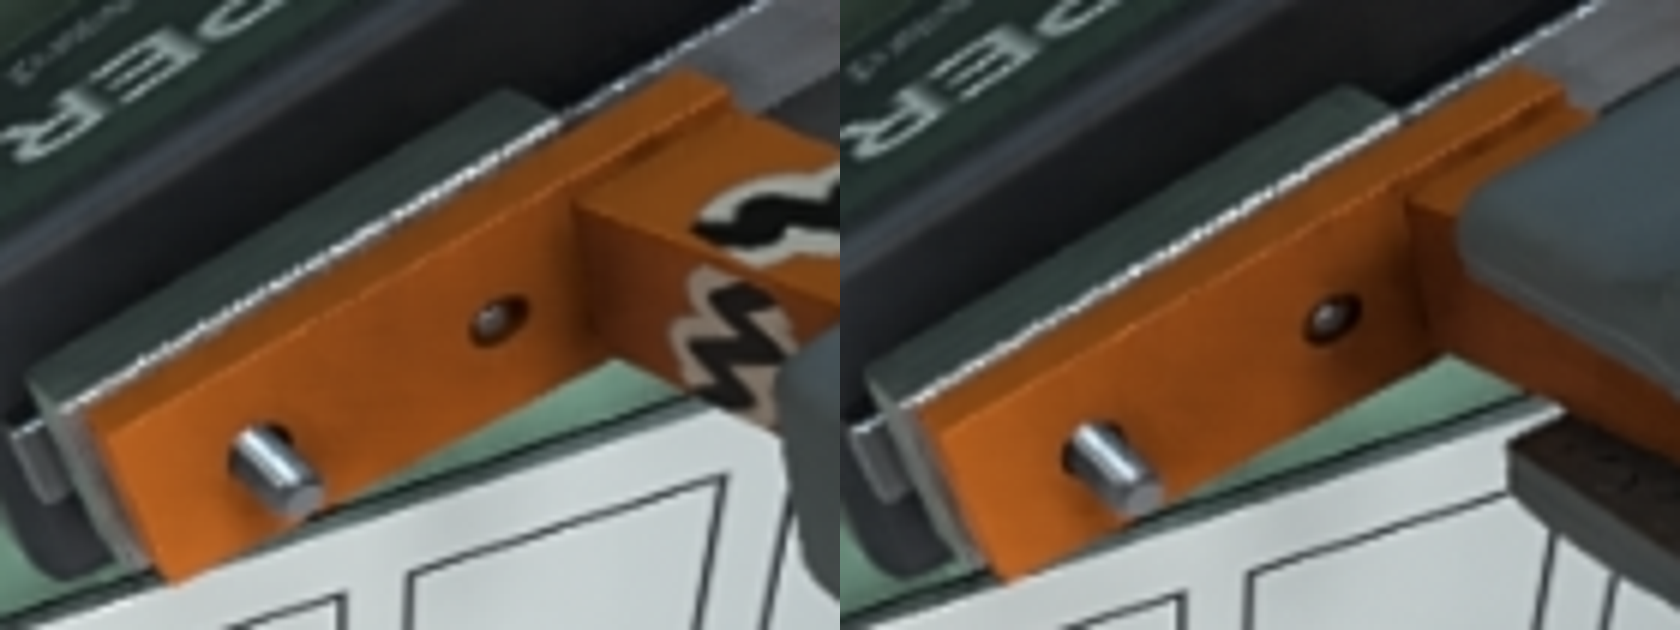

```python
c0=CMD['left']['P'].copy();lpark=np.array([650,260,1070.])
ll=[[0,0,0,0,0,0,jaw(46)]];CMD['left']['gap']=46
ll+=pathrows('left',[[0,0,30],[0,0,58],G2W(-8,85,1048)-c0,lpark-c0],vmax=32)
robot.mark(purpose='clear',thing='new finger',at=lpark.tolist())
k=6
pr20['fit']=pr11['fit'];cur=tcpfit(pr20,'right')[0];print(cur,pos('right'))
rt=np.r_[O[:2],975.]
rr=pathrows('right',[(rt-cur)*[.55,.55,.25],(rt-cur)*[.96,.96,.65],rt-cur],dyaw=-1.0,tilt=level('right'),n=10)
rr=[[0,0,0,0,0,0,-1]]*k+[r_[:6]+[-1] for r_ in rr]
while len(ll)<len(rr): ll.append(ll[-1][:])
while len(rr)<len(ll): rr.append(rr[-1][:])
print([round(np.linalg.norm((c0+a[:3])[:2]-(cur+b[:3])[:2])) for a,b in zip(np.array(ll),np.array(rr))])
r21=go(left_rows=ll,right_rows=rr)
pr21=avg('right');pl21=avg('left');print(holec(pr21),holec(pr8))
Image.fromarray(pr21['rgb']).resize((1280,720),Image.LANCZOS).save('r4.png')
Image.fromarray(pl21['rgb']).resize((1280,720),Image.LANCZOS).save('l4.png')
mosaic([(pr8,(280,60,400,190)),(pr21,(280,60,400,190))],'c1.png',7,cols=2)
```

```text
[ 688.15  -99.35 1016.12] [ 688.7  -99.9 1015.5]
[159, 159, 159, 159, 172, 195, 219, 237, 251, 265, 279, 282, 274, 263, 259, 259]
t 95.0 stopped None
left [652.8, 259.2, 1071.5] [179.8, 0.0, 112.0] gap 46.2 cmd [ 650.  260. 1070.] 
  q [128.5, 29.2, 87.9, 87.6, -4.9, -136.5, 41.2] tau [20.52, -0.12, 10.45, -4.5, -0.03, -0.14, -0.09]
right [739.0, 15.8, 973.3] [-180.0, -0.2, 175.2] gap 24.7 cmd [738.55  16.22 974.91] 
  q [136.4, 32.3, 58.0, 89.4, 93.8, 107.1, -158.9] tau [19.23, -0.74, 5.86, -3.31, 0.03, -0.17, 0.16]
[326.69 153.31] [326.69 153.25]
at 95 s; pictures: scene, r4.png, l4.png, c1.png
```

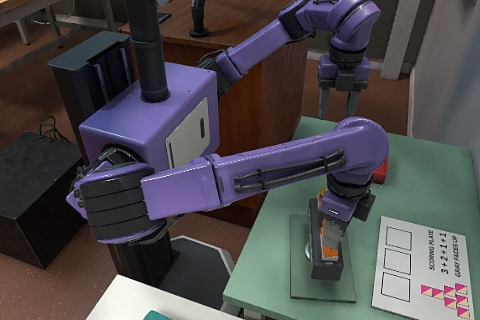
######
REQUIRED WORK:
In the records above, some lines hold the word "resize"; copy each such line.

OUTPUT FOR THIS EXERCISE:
Image.fromarray(pr21['rgb']).resize((1280,720),Image.LANCZOS).save('r4.png')
Image.fromarray(pl21['rgb']).resize((1280,720),Image.LANCZOS).save('l4.png')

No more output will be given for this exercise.